Oh God not another black and white peasant flic. Just kidding, I’m sure there’s more to it than that. Ugetsu is a film about—wait, what is it about? Let me consult the Criterion insert essay—first throw away their little advert—done—now read.


Hmmm…So that was what I just saw.


So basically, the major themes are “Who wants to be a Samurai?” and “feudal Japanese countryside,” which some have said is only a minor theme, but I say it’s major. Yes, I suppose there are some pretty exquisite stills in the special features, but at times the choreography seems haphazard (even natural) instead of carefully crafted and labored over. Sounds like someone had a case of the lazies to me.
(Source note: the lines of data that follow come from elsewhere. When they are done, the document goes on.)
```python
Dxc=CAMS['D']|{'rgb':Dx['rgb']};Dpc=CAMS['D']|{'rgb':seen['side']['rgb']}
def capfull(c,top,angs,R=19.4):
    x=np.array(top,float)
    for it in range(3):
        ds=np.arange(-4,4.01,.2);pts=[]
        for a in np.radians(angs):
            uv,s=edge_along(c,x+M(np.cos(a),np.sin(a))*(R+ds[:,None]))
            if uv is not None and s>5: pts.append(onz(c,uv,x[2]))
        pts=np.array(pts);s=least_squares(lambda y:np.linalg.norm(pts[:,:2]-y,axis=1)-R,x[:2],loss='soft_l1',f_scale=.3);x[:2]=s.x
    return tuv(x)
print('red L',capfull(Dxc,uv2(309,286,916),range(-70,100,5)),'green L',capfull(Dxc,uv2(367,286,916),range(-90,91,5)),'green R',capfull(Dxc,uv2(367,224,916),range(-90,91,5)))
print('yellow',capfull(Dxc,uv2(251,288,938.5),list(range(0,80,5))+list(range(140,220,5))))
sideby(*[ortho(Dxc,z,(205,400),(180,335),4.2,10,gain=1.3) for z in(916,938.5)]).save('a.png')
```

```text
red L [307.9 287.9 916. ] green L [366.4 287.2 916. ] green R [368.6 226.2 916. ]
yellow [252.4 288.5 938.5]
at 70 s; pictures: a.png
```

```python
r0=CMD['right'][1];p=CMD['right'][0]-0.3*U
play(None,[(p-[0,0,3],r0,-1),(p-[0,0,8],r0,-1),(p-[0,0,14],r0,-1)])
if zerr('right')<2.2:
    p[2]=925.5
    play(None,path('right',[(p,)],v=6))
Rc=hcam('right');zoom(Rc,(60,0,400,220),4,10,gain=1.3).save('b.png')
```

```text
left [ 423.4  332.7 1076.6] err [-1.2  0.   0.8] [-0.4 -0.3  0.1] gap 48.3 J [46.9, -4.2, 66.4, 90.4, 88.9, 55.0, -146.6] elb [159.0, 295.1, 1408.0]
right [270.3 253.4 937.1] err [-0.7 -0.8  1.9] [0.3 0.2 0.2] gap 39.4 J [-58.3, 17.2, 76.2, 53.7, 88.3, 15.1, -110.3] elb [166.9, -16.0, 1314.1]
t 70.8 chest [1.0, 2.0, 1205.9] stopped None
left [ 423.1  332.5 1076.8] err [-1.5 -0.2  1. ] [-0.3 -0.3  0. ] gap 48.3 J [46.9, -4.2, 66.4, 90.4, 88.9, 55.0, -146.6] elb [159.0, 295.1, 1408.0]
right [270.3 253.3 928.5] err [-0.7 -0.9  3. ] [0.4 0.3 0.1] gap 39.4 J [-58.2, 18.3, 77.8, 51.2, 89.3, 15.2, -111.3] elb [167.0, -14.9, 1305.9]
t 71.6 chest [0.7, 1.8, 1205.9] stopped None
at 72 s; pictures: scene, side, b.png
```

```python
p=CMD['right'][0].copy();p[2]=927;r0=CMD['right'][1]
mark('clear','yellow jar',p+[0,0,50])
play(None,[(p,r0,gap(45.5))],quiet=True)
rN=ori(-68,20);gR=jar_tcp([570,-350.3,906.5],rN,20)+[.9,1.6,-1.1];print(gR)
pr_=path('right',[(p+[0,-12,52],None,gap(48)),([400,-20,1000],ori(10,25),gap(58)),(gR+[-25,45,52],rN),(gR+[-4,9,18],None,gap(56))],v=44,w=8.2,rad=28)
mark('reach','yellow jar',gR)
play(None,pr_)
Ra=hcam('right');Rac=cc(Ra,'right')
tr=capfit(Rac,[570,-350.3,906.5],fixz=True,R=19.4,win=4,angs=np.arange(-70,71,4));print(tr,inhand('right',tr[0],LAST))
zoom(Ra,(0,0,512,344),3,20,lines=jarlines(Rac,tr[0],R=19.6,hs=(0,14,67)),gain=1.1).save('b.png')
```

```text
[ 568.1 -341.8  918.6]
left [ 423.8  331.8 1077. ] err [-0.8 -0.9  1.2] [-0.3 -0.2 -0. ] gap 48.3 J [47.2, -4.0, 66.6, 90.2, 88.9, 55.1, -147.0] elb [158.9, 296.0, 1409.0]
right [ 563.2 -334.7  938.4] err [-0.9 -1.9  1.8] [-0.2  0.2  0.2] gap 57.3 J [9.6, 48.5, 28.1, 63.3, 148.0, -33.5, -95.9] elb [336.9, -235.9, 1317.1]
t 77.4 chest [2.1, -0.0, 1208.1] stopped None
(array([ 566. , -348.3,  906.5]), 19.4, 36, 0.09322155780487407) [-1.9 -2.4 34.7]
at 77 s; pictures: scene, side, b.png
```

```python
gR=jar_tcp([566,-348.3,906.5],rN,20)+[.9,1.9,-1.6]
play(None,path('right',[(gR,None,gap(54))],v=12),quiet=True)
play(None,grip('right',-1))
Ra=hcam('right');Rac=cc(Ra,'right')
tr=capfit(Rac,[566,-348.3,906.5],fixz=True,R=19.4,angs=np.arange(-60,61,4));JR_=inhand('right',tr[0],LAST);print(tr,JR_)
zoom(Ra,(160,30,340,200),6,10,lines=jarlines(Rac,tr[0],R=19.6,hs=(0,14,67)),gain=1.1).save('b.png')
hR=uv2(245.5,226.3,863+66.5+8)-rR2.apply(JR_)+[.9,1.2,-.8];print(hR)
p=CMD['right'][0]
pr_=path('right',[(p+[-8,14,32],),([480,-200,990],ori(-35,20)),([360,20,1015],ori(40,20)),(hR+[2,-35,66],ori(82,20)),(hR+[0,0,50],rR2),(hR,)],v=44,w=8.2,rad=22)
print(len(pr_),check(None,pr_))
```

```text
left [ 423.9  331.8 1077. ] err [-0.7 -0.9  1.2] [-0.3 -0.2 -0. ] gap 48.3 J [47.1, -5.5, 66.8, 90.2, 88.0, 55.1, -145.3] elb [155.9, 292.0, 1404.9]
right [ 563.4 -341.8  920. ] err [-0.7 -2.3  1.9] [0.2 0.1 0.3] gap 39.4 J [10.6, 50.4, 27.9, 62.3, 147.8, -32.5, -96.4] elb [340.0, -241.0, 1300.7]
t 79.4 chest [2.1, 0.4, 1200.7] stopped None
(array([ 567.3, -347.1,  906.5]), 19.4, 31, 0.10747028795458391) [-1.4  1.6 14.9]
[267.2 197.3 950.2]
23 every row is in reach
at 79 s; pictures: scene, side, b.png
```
In 7 Samurais, Toshire Mifune rages and stumbles madly, whereas the characters in Ugetsu just sort of flop around or don’t move at all. 


Let me consult the insert notes, again.


Hmmm…yes, I suppose I do care about the characters in Ugetsu and what’s going to happen, it’s just that Mizo—wait—Miso—Mizoguchi? seems far too patient and not at all interested in taking advantage of my willingness to be manipulated, to have my sense of anticipation abused and my ability to tolerate suspense pushed to its limitations. Ah but it’s quite another story with Kurosawa’s 7 Samurais where any two people who are about to duel will stand around for quite some time actually leading up to it. A technique, which I might add, would allow Leone to do the same thing in all those westerns. And those had Clint Eastwood! Now that’s what I call influential.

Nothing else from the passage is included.